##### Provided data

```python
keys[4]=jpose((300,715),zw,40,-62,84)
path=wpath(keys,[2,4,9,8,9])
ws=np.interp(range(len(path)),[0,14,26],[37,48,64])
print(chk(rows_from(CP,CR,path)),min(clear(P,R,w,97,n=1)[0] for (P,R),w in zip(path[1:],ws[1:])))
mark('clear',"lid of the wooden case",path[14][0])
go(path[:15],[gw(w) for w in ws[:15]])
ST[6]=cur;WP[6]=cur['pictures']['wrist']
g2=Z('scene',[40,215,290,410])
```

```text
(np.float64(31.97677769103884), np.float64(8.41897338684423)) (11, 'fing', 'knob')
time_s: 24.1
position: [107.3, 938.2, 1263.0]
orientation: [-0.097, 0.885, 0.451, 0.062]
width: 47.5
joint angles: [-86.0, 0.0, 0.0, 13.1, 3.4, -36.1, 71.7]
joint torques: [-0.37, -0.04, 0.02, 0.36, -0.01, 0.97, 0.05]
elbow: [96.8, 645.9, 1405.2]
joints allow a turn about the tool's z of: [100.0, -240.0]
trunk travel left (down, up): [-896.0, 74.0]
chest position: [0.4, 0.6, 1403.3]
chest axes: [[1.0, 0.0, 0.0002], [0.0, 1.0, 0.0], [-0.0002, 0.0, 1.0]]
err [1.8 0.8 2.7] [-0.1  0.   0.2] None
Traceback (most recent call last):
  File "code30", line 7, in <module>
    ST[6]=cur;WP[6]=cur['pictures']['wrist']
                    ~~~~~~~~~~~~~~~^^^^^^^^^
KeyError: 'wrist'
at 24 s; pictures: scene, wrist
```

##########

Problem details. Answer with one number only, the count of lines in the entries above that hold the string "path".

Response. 5